Moreover, I find many claims very strong and confrontative (e.g. L21f, L111) and not well-balanced. To really spark the debate (and not a battle) I would have liked a more balanced and substantiated formulation.

Detailed comments:

L43: I would argue that this is the debate throughout in pedology. At least not only recently.

L49: Why do you limit the perspective to abiotic boundary conditions when you actually argure for an ecosystem perspective? Biodiversity, niches, disturbances, stressors, carbon pools are not all determined by climate and geology. Moreover, at least most temperate soils do not develop directly from bedrock material but on deposited material from rather old geomorphological processes (which include path-dependendtdevelopment options). Pointing to this, soil degradation and soil loss too is an important and largely irreversible process with severe implications on regional hydrological and biogeochemical cycles.

L59: I think I have an idea what you intend to express, but since this simplistic/reductionist pedotransfer approach has a couple of implications which could be challenged. I suggest to clarify this sentence a little more and link to the debates in soil physics and the pedotransfer community.

L63 (opposite): I am not sure if I can follow. The argument before was that simple pedotransfer and soil hydraulic property models are an issue and that they become coupled to rooting depth.

Consequently, rooting depth has to be defined somehow to eventually assess plant-available soil water storage. Why does it matter if in this step plant-available soil water storage becomes the dependent variable of the other involved variables, if it is used as independent variable in the proceeding calculation steps? Isn’t this a question about the perceptual model underlying any form of conceptualisation and numerical expression?

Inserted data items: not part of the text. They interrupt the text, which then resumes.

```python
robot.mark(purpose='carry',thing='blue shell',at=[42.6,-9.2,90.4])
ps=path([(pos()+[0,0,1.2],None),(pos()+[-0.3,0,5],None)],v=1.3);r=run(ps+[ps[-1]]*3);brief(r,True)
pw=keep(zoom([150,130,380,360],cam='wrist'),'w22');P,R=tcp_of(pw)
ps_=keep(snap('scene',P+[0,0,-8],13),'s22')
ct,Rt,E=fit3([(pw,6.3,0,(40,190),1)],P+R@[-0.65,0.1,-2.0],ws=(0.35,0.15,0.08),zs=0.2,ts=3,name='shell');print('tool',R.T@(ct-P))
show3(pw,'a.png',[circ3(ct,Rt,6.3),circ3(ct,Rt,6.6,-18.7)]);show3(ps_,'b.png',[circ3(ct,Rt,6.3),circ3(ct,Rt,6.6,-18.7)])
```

L63 (root zone storage): Yes, but maybe at different time scales? Plants and ecosystem may adapt and co-evolve (within a range of their survival). So why should the debate be solved by exchanging the depending/independent variables? Could this actually be a scaling issue?

L65: This might depend on what exactly we see as detailed. As you open your argumentation with coevolution, maybe a broad idea about the general type of soil (not texture class) and biome (including its ecohydrological properties) could be sufficiently detailed? If so, remote sensing claims various solutions to gather such data…

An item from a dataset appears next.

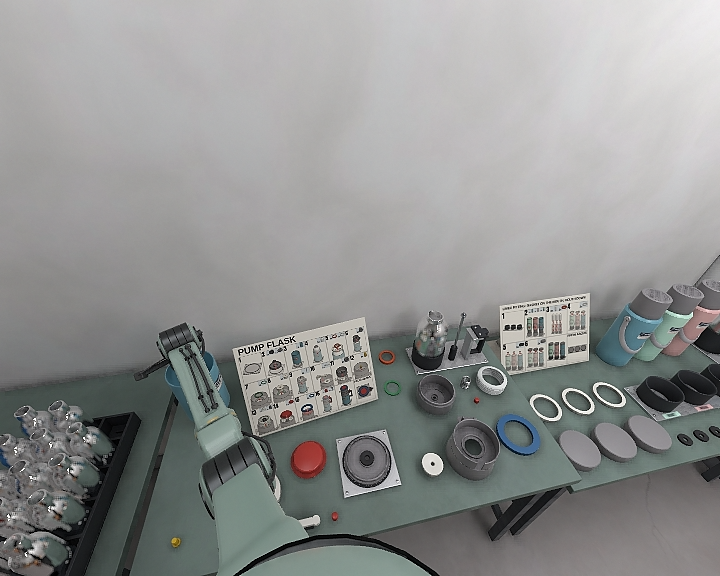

L67: Again, i would see this as a scale issue: Ecosystem and climate are both terms referring to large scales (in the sense of the scale triplet). Hydrology is not referring to a specific scale.

L72f: This assumes that the ecosystem is somewhat in equilibrium with determinable drivers of its development. However, path-dependent trajectories, dynamic deviations from equilibrium more or less buffered by the ecosystem and any application for global changes (climate, land use, cohabitation…) but severe challenges to this view.

L78: Why do you refer exactly to these citations? I would think that e.g. the work of Gardner including his famous lab experiments have been far more important for propagating this perception.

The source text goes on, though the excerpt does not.